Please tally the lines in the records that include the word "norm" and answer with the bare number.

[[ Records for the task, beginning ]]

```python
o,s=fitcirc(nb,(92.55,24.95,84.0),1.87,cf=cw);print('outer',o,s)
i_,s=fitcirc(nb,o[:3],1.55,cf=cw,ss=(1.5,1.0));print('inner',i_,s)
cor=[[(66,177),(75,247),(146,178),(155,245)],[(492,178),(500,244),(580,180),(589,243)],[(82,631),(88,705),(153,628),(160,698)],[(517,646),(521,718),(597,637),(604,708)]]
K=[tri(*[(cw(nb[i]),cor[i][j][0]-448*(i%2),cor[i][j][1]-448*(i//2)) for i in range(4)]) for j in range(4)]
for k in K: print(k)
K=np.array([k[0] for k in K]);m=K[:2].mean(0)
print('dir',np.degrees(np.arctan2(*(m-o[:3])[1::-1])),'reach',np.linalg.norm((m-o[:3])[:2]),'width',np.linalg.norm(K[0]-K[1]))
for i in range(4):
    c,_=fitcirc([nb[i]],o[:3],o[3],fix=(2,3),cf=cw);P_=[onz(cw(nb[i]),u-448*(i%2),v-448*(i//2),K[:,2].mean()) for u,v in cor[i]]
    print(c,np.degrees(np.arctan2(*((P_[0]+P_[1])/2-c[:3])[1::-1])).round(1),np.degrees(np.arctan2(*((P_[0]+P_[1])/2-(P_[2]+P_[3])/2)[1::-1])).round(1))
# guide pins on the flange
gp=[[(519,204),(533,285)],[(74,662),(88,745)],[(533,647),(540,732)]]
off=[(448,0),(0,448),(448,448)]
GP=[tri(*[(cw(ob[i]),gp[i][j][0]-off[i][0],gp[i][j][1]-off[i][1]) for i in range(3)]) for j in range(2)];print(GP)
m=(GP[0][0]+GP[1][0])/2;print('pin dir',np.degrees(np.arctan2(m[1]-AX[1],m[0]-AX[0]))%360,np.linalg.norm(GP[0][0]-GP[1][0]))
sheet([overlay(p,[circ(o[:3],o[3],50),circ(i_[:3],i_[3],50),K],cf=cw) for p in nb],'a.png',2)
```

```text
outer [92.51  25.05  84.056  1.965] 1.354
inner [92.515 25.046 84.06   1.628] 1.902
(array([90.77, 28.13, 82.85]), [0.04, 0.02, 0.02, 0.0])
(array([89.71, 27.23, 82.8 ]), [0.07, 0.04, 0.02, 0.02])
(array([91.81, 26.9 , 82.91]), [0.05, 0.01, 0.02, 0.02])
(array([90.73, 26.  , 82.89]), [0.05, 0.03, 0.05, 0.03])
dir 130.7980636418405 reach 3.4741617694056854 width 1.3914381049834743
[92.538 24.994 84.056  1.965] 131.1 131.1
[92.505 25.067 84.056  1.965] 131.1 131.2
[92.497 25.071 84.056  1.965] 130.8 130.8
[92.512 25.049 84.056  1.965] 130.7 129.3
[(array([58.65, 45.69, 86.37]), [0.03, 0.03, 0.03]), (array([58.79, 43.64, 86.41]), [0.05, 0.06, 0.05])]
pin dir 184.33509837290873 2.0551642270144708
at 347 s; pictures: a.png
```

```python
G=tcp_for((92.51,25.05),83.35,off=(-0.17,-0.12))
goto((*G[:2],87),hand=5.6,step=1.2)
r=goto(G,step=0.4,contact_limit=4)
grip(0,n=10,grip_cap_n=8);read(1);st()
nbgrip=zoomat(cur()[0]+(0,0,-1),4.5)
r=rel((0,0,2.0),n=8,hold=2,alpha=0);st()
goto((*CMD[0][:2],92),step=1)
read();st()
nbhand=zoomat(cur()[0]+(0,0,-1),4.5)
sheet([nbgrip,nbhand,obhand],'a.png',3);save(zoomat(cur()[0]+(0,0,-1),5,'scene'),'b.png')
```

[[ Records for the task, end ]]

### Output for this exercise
2